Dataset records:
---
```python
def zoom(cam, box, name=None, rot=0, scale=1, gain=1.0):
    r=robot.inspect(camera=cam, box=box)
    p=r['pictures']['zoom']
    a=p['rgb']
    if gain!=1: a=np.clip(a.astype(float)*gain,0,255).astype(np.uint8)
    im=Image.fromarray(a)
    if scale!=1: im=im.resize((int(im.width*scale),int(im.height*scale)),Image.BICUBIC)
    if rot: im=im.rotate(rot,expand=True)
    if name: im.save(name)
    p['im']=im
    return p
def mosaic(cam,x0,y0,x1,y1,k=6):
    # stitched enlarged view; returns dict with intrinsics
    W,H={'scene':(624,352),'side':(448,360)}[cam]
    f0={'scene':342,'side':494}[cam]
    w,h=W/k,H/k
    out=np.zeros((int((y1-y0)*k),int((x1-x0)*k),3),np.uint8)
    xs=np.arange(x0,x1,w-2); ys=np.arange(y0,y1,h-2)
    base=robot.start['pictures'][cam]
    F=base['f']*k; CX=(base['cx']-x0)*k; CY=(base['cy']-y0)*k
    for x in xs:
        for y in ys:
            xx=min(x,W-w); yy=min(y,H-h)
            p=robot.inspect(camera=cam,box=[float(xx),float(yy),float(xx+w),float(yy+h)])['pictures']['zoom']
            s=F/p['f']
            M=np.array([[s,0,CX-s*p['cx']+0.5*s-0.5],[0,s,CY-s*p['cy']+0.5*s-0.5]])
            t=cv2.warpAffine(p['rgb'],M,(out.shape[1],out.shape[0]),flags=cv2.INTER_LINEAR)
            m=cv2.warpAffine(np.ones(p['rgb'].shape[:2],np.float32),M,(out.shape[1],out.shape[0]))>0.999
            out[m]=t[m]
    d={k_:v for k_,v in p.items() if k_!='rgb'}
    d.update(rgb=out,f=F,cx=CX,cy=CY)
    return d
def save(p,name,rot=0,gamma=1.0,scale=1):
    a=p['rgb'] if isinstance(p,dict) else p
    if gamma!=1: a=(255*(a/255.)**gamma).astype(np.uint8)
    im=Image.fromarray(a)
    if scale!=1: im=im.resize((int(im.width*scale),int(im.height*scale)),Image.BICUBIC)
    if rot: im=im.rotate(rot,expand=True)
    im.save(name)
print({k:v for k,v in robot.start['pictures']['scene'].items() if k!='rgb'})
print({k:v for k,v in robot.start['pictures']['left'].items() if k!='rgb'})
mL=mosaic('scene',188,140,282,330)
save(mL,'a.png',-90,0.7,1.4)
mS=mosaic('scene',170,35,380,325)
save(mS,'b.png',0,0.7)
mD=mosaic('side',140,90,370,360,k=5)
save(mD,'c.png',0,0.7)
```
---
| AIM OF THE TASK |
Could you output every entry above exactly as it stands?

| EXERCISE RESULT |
```python
def zoom(cam, box, name=None, rot=0, scale=1, gain=1.0):
    r=robot.inspect(camera=cam, box=box)
    p=r['pictures']['zoom']
    a=p['rgb']
    if gain!=1: a=np.clip(a.astype(float)*gain,0,255).astype(np.uint8)
    im=Image.fromarray(a)
    if scale!=1: im=im.resize((int(im.width*scale),int(im.height*scale)),Image.BICUBIC)
    if rot: im=im.rotate(rot,expand=True)
    if name: im.save(name)
    p['im']=im
    return p
def mosaic(cam,x0,y0,x1,y1,k=6):
    # stitched enlarged view; returns dict with intrinsics
    W,H={'scene':(624,352),'side':(448,360)}[cam]
    f0={'scene':342,'side':494}[cam]
    w,h=W/k,H/k
    out=np.zeros((int((y1-y0)*k),int((x1-x0)*k),3),np.uint8)
    xs=np.arange(x0,x1,w-2); ys=np.arange(y0,y1,h-2)
    base=robot.start['pictures'][cam]
    F=base['f']*k; CX=(base['cx']-x0)*k; CY=(base['cy']-y0)*k
    for x in xs:
        for y in ys:
            xx=min(x,W-w); yy=min(y,H-h)
            p=robot.inspect(camera=cam,box=[float(xx),float(yy),float(xx+w),float(yy+h)])['pictures']['zoom']
            s=F/p['f']
            M=np.array([[s,0,CX-s*p['cx']+0.5*s-0.5],[0,s,CY-s*p['cy']+0.5*s-0.5]])
            t=cv2.warpAffine(p['rgb'],M,(out.shape[1],out.shape[0]),flags=cv2.INTER_LINEAR)
            m=cv2.warpAffine(np.ones(p['rgb'].shape[:2],np.float32),M,(out.shape[1],out.shape[0]))>0.999
            out[m]=t[m]
    d={k_:v for k_,v in p.items() if k_!='rgb'}
    d.update(rgb=out,f=F,cx=CX,cy=CY)
    return d
def save(p,name,rot=0,gamma=1.0,scale=1):
    a=p['rgb'] if isinstance(p,dict) else p
    if gamma!=1: a=(255*(a/255.)**gamma).astype(np.uint8)
    im=Image.fromarray(a)
    if scale!=1: im=im.resize((int(im.width*scale),int(im.height*scale)),Image.BICUBIC)
    if rot: im=im.rotate(rot,expand=True)
    im.save(name)
print({k:v for k,v in robot.start['pictures']['scene'].items() if k!='rgb'})
print({k:v for k,v in robot.start['pictures']['left'].items() if k!='rgb'})
mL=mosaic('scene',188,140,282,330)
save(mL,'a.png',-90,0.7,1.4)
mS=mosaic('scene',170,35,380,325)
save(mS,'b.png',0,0.7)
mD=mosaic('side',140,90,370,360,k=5)
save(mD,'c.png',0,0.7)
```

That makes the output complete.